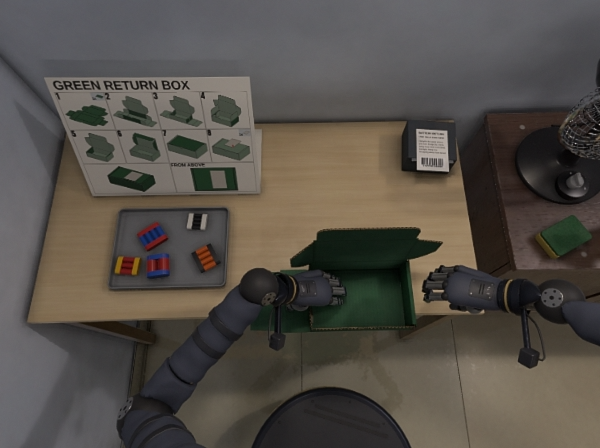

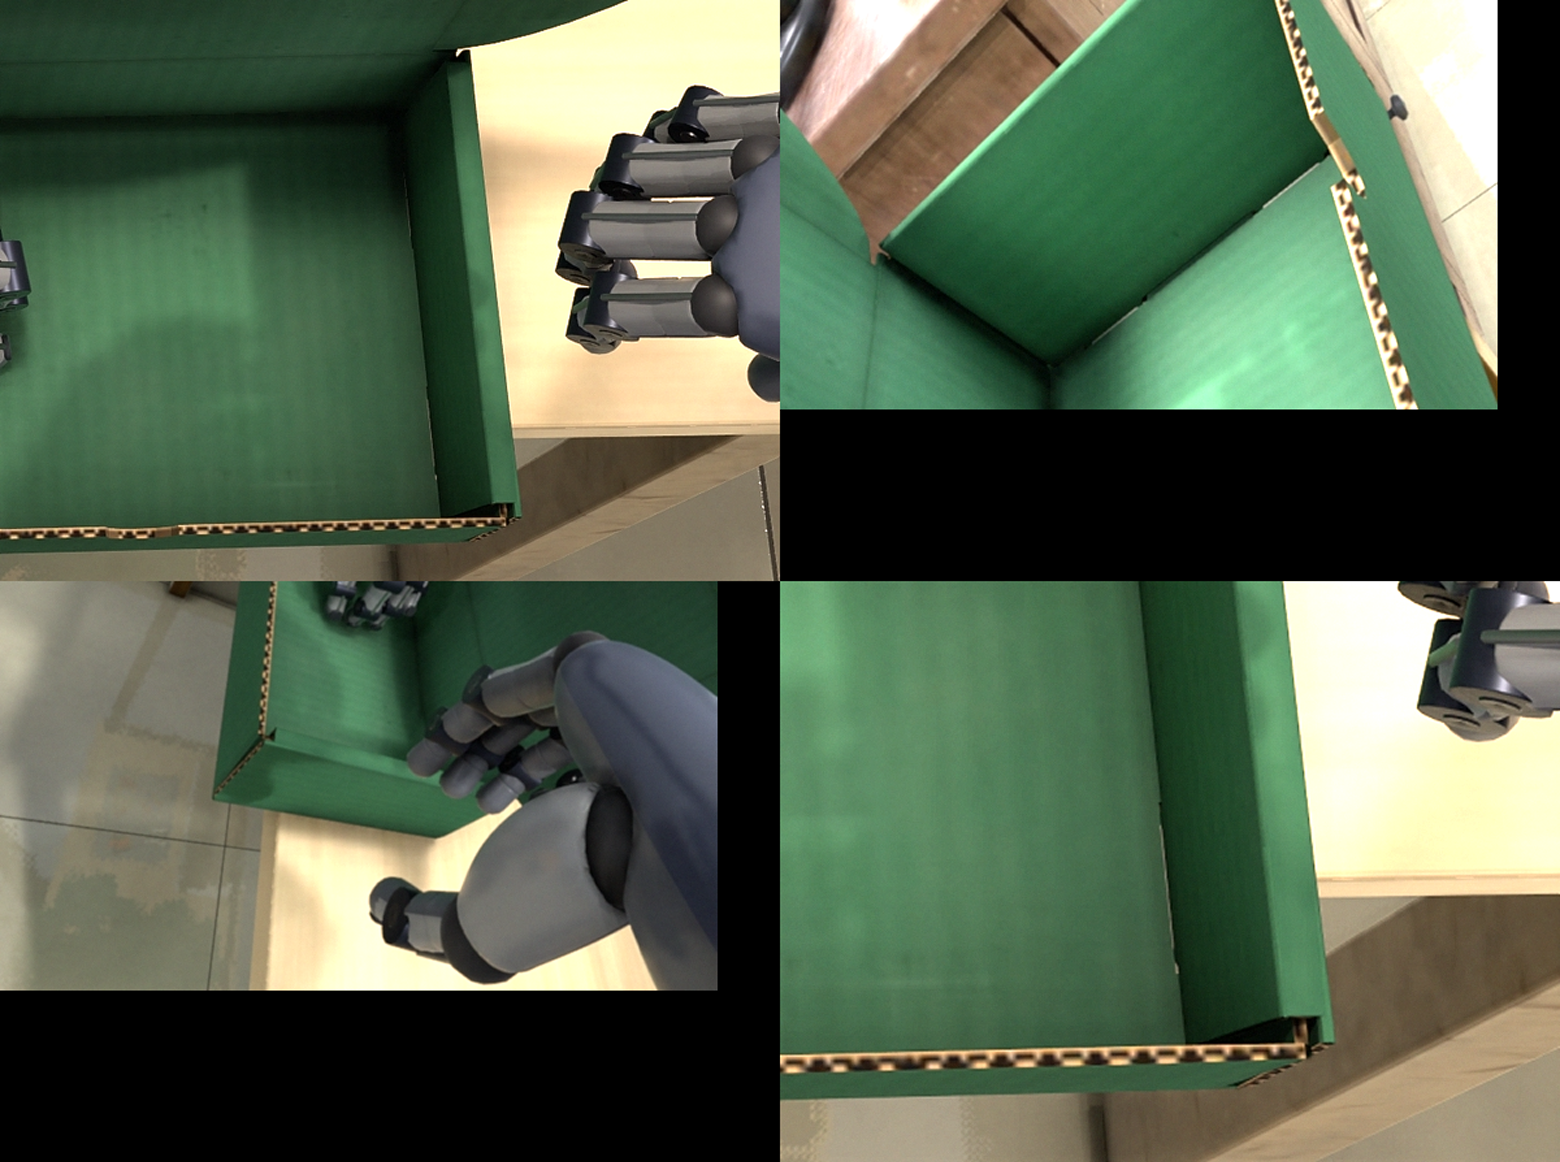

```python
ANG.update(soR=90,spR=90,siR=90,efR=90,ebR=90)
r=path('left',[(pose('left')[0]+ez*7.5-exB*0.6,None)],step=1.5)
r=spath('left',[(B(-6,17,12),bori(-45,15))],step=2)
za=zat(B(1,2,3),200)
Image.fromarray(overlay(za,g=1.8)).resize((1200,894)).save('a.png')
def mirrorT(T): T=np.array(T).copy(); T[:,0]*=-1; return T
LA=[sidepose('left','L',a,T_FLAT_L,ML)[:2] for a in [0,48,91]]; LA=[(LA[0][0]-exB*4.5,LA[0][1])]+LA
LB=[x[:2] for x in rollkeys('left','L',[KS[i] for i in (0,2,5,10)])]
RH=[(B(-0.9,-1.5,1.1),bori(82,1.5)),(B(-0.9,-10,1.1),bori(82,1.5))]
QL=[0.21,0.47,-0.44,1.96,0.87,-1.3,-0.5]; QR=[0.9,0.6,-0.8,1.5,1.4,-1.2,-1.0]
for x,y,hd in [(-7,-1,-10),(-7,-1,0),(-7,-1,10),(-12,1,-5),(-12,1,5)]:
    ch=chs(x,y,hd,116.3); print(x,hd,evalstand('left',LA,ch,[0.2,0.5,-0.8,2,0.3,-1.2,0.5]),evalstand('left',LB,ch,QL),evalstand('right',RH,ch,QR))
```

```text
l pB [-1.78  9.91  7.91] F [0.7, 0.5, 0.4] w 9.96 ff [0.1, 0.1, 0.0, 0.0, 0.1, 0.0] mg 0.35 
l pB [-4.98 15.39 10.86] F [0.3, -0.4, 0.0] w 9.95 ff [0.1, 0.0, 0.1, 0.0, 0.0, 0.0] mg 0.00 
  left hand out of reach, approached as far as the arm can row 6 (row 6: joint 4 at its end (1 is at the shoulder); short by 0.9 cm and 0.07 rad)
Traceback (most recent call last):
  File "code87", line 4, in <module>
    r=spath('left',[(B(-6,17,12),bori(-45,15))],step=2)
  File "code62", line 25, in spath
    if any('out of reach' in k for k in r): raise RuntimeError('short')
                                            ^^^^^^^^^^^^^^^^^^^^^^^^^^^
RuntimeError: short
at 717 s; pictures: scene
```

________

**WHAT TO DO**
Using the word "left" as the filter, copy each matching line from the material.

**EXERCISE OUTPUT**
r=path('left',[(pose('left')[0]+ez*7.5-exB*0.6,None)],step=1.5)
r=spath('left',[(B(-6,17,12),bori(-45,15))],step=2)
LA=[sidepose('left','L',a,T_FLAT_L,ML)[:2] for a in [0,48,91]]; LA=[(LA[0][0]-exB*4.5,LA[0][1])]+LA
LB=[x[:2] for x in rollkeys('left','L',[KS[i] for i in (0,2,5,10)])]
    ch=chs(x,y,hd,116.3); print(x,hd,evalstand('left',LA,ch,[0.2,0.5,-0.8,2,0.3,-1.2,0.5]),evalstand('left',LB,ch,QL),evalstand('right',RH,ch,QR))
  left hand out of reach, approached as far as the arm can row 6 (row 6: joint 4 at its end (1 is at the shoulder); short by 0.9 cm and 0.07 rad)
    r=spath('left',[(B(-6,17,12),bori(-45,15))],step=2)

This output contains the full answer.